The velocity v of a skydiver is well modeled by a differential equation:

m*dv/dt = mg - k*v^2

Where m is the mass of the skydiver, g = 9.8 m/s^2 is the gravitational constant, a k is the drag coefficient determined by the position of the diver during the dive. Consider a diver of mass m = 54 kg with a drag coefficient of 0.18 kg/m. Use Euler's method to determine how long it will take the diver to reach 95% of her terminal velocity after she jumps from the plane.

Homework Equations



Euler's method:
y[k+1] = y[k] + f(t[k],y[k])*DeltaT

The Attempt at a Solution



I placed the constants into the equation to get:
dv/dt = (529.2 - 0.18*v^2) / 54

Then, using Euler's method with a very small delta T, I find terminal velocity to be 54.2218. This would mean that the diver reaches 95% of terminal velocity at approximately 51.5107.
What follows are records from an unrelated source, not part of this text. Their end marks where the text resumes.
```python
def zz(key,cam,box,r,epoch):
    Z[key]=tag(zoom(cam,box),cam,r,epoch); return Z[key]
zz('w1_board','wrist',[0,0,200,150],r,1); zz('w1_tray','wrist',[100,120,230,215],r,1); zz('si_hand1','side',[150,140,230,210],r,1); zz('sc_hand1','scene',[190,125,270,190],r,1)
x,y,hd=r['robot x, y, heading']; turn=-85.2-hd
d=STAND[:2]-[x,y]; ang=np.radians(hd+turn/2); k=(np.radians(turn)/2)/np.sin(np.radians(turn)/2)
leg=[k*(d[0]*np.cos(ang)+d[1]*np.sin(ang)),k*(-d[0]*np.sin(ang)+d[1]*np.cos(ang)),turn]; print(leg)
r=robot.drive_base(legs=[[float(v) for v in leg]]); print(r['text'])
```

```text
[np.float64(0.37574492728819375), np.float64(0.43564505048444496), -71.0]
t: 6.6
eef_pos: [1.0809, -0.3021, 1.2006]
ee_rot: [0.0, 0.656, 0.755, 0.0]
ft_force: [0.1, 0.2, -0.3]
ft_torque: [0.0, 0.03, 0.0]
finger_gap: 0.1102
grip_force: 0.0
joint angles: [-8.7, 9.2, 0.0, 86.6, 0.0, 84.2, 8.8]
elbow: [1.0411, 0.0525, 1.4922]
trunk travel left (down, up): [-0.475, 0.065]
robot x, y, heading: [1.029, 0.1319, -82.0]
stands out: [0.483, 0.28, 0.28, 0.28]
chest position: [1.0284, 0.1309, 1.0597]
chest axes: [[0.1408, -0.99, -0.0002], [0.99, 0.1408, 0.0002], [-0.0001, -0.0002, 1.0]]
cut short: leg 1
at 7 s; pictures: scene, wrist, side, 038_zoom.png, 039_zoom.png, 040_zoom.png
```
1) Is this the correct way of approaching the problem? Is my terminal velocity correct?
2) From here I suppose I would just find the point where y[n] = 51.5107?

If anyone can help me I would greatly appreciate it!

Sure, terminal velocity is where dv/dt=0. You don't even need the numerical solution to find the terminal velocity. So that part looks ok, and yes, find where y[n] = 51.51.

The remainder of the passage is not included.